The Vibe's somewhat diminutive chassis is all acrylic, bucking the received engineering wisdom that audio components should be metal boxes to block the effects of radiated electrical fields. Evans, whose Groove and Microgroove phono preamplifiers are also housed in acrylic, reportedly believes that designers who still use metal are "lost"—metal resonates at audible frequencies and conducts the very currents it is intended to suppress. I've been using the Vibe in my system for two months, and it's been a revelation: effortless extension at both frequency extremes, with an astounding ability to reveal inner detail and rhythmic nuance, and the best bass articulation I have ever heard. Adding this component elevated my system from being merely "very good" to among the best I've ever encountered. I don't believe it can get much better.

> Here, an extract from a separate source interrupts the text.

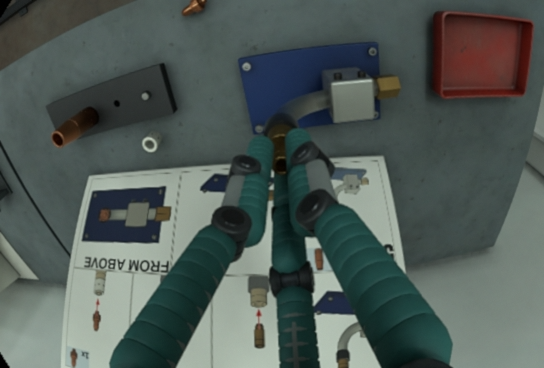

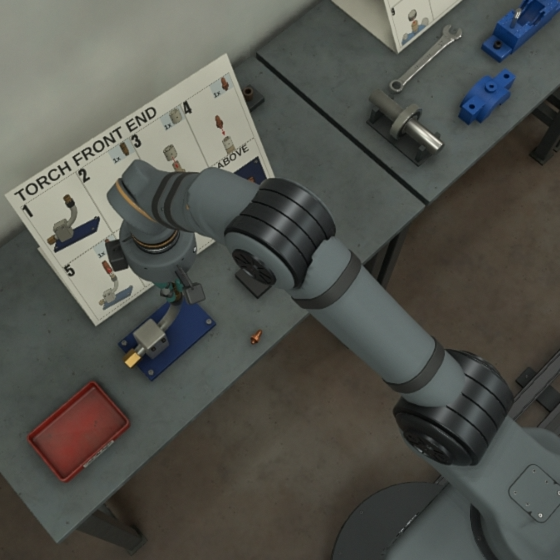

Los Angeles–based audio consultant Ed Sheftel says part of the Vibe's secret is Evans' use of his Lithos voltage regulators, a proprietary technology that grew out of work he did for the British military. In developing his phono preamps, Evans determined that, as long as regulators were noisier than the quietest passages of recorded music, no further progress in circuit topology was possible. Hence the Lithos, which is "five decimal points more accurate, 53 times faster, and 1000 times quieter" than standard devices, Sheftel informed me. I can't vouch for the measurements, but I can verify that every bit of music I've heard through the Vibe is infused with a heart-rending degree of emotion and naturalism, totally free from the fatiguing quality that seems to infect almost all electronic reproduction. The Vibe might well be a breakthrough product for music lovers.